What to consider before installing
Do not install or hand over credentials yet. Questions and actions to resolve before use: - Confirm provenance and author identity (homepage and maintainer information are missing). Do not trust unknown sources with patient data. - Do not provide a SUPABASE_SERVICE_ROLE_KEY. Demand a least‑privilege API key or scoped service account (per‑table or with Row‑Level Security) and audit logs enabled. Service role keys can access all data and are over‑privileged for per‑patient follow‑ups. - Ask what credentials are needed for each channel (SMS/WhatsApp/Telegram/ElevenLabs) and why they are not declared in the registry.
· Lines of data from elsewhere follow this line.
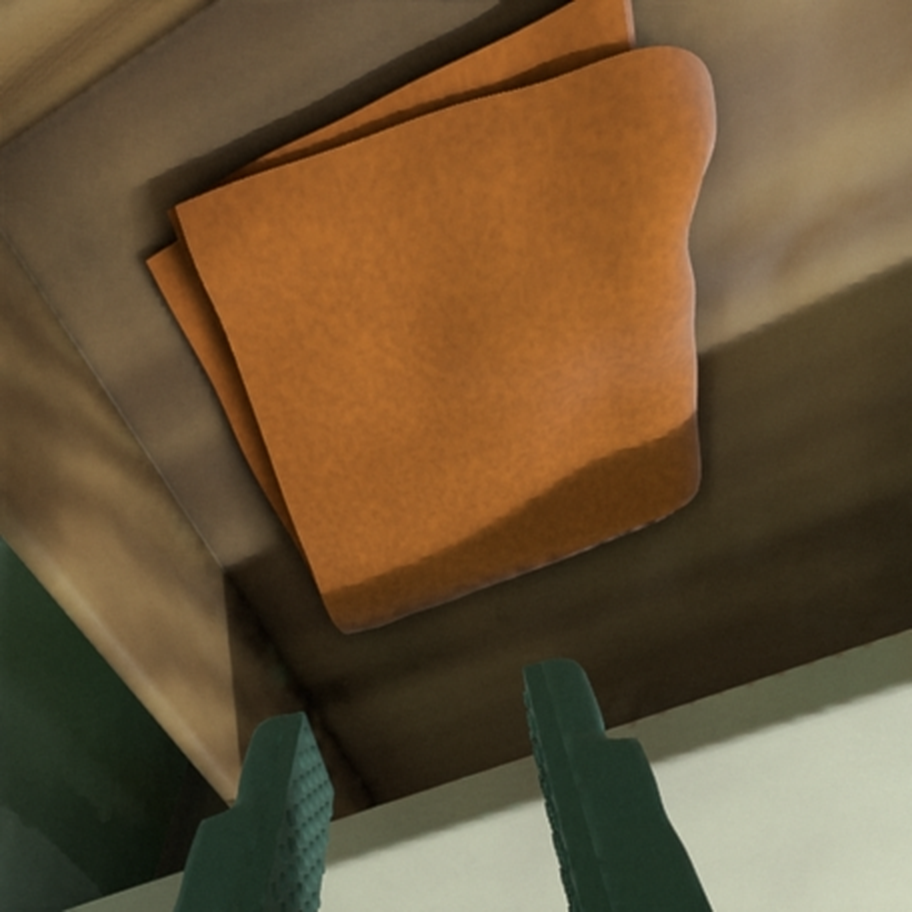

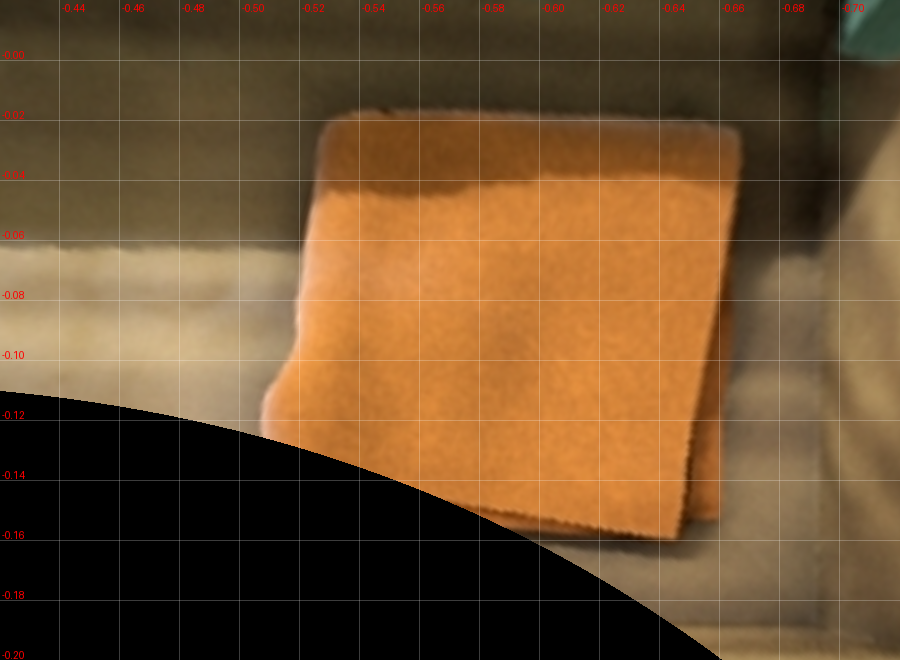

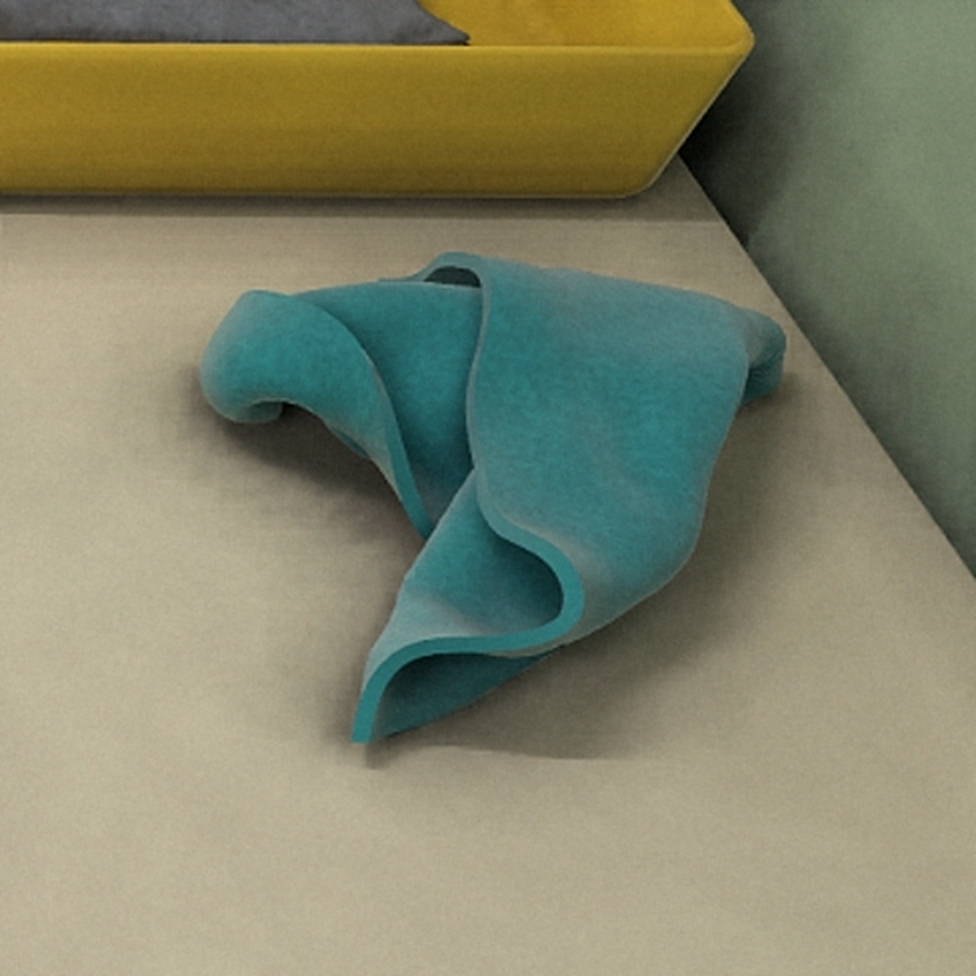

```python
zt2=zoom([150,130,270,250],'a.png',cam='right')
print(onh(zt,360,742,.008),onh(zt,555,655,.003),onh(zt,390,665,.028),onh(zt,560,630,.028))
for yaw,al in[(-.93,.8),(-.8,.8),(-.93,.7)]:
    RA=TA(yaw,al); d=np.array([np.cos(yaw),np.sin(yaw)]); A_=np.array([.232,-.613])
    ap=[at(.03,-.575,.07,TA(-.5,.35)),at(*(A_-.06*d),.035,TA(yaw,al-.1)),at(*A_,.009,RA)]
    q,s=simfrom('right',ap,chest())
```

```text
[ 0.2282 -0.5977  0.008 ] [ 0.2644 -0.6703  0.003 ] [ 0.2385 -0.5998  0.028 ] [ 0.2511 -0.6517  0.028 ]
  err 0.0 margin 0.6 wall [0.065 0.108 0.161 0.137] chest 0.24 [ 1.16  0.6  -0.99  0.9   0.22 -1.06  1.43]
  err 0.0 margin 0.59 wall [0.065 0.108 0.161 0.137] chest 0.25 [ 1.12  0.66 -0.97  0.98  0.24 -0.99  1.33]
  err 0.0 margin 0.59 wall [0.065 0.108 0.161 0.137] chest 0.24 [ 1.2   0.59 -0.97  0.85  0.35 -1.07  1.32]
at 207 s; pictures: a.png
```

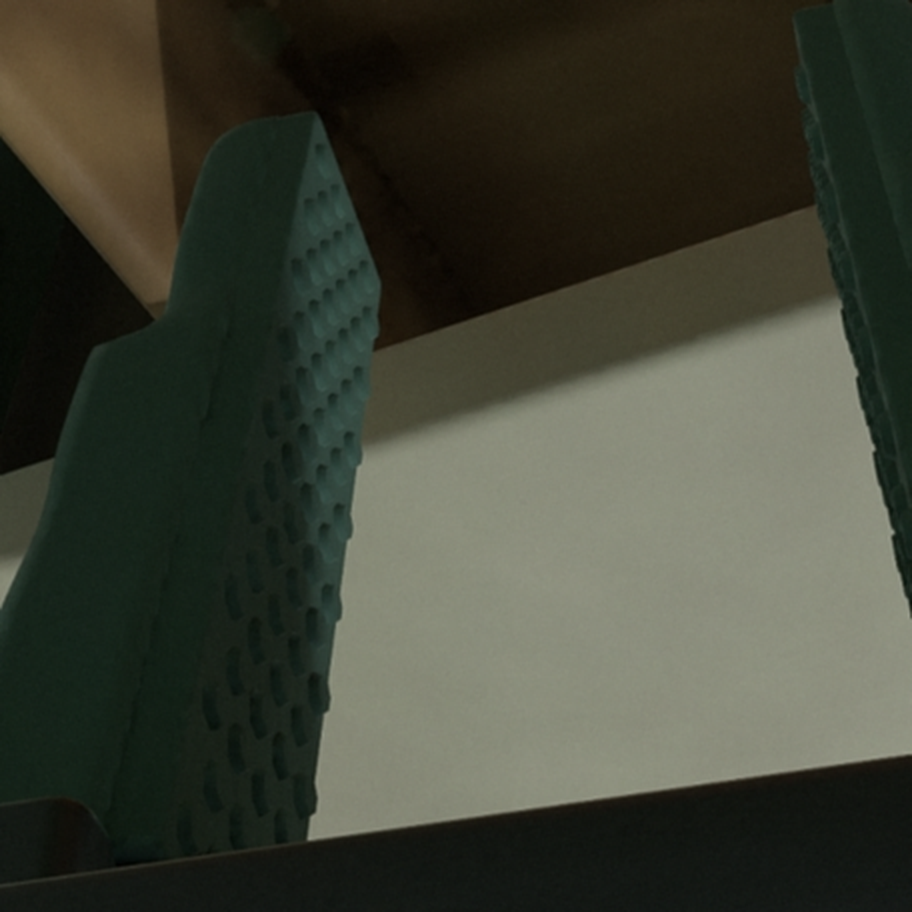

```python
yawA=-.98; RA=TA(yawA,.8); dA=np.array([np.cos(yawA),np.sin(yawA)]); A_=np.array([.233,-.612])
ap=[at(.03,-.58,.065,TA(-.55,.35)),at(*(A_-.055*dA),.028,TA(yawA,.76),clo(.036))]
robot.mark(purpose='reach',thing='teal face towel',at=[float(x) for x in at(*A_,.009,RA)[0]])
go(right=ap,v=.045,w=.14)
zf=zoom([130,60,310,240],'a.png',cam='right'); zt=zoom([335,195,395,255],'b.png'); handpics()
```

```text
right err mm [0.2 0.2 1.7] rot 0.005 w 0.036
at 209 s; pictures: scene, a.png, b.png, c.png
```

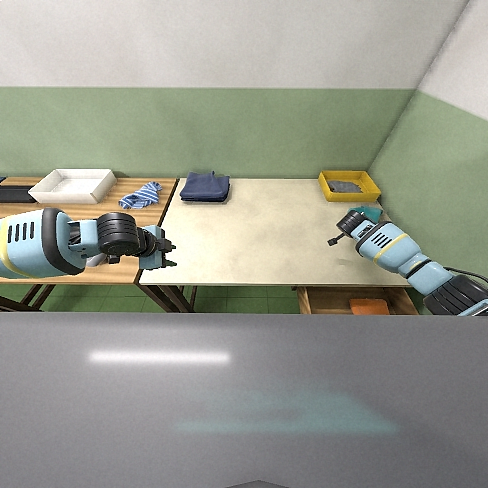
Prefer per‑channel, least‑privilege credentials. - Require a data protection plan: explicit patient consent, data minimisation, encryption at rest/in transit, retention policy (how long learning/ and memory/ are kept), deletion procedures, and a DPIA (Data Protection Impact Assessment) because this handles PHI. - Clarify scheduling model: how does the agent 'wait' and trigger messages? Will it run as a persistent service or rely on platform scheduling? If persistent, insist on hardened execution, restricted network egress, and admin controls. - Insist on an audit trail and access controls for stored PHI, and on a testing/sandbox mode with synthetic data before any live deployment. - If you must trial it, run in an isolated environment with synthetic patient data and monitor all outbound requests. Prefer a code review or only accept a version with accessible source so security/privacy reviewers can inspect network calls and storage behavior. - Consider disabling autonomous invocation or restricting the skill's access to credentials until you can verify its behavior and governance. Given the current inconsistencies and high‑risk data handling, treat this skill as needing further technical and legal review before production use.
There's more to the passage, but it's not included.